La oscuridad era completa. Sólo se divisaban los piquetes de soldados y guardias rojas, que vigilaban celosamente. A la altura de la catedral de Kazán, en medio de la calle, se encontraba un cañón de campaña de tres pulgadas, descansando en la posición donde lo había dejado el retroceso del último cañonazo, disparado por encima de los tejados. Bajo todas las puertas los soldados charlaban en voz baja, con las miradas dirigidas hacia el puente de la policía. Escuché a uno que decía: “Puede que nos hayamos equivocado.” En las esquinas de las calles, las patrullas detenían a todos los peatones; a pesar de hallarse formadas por tropas regulares, las mandaba siempre, detalle interesante, un guardia rojo.

Había cesado el fuego. Al llegar a la Morskaya escuchamos a alguien exclamar: “¡Los junkers (estudiantes de la academia militar) han solicitado que se vaya en ayuda de ellos!” Se oyeron voces dando órdenes y, en medio de la densa noche, distinguimos una masa sombría que se ponía en marcha, rompiendo el silencio con el rumor de sus pasos y los ruidos metálicos de sus armas.

Nos unimos a las primeras filas.

Semejantes a un río negro que llenara toda la calle, sin cantos ni risas, pasábamos bajo el Arco Rojo (entrada principal del Palacio de Invierno), cuando el hombre que marchaba justo delatante de mí dijo en voz baja: “¡Cuidado, camaradas! No hay que fiarse de ellos. Seguramente van a disparar.”

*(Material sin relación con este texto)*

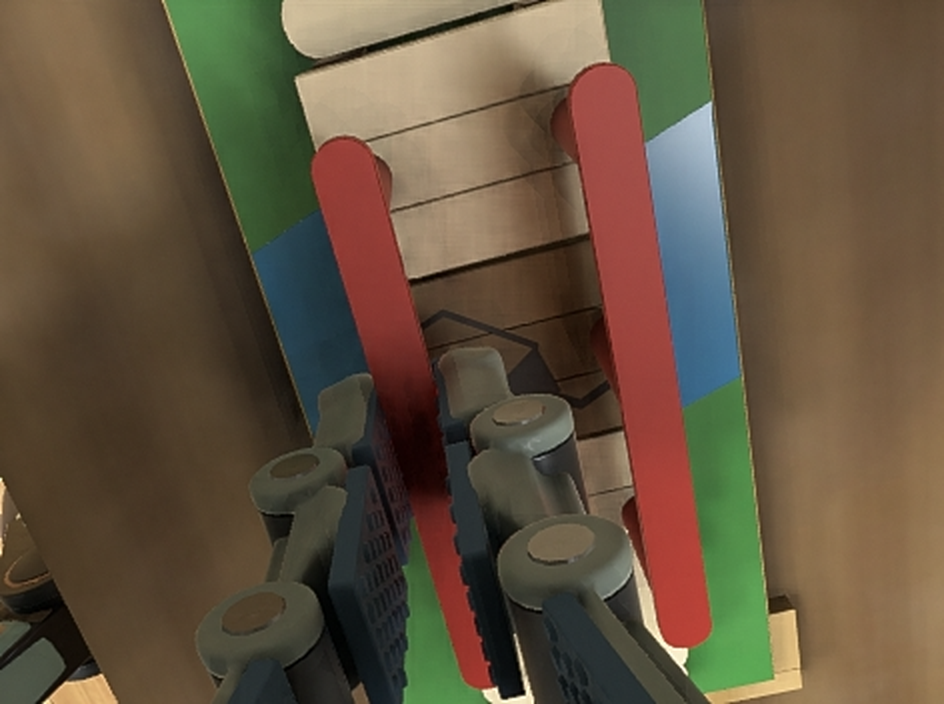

Al otro lado del Arco avanzamos corriendo, agachándonos y encogiéndonos todo lo que podíamos, para reunimos después detrás del pedestal de la columna de Alejandro.

–¿Cuántos muertos han tenido? –les pregunté.

–No sé, unos diez…

La tropa, que se componía de varios centenares de hombres, descansó algunos minutos, apretujada detrás de la columna, recuperó la calma y después, como no tuviera nuevas órdenes, volvió a avanzar espontáneamente. Gracias a la luz que brotaba de las ventanas del Palacio de Invierno, yo había logrado distinguir que los trescientos primeros eran guardias rojas, entre los cuales se hallaban mezclados solamente algunos soldados. Escalamos la barricada de maderos que defendía el Palacio y lanzamos un grito de júbilo al tropezar en el otro lado con un montón de fusiles, abandonados allí por los junkers. A ambos lados de la entrada principal las puertas estaban abiertas de par en par, dejando salir la luz, y ni una sola persona salió del inmenso edificio.



El asalto al Palacio de Invierno. Foto: Especial

“PROPIEDAD DEL PUEBLO”

La oleada impaciente de la tropa nos empujó por la entrada de la derecha, la cual conducía a una vasta sala abovedada, de muros desnudos: la bodega del ala Este, de donde partía un laberinto de corredores y escaleras. Guardias rojos y soldados se lanzaron inmediatamente sobre grandes cajas de embalaje que se encontraban allí, haciendo saltar las tapas a culatazos y sacando tapices, cortinas, ropa, vajilla de porcelana, cristalería… Uno de ellos mostraba con orgullo un reloj de péndulo de bronce que llevaba colgado de la espalda. Otro había incrustado en su sombrero una pluma de avestruz. El pillaje no hacía más que comenzar cuando se escuchó una voz: “¡Camaradas, no toquen nada, no agarren nada, todo esto es propiedad del pueblo!” Inmediatamente repitieron veinte voces: “¡Alto! ¡Vuelvan a ponerlo todo en su lugar, prohibido agarrar nada, es propiedad del pueblo!”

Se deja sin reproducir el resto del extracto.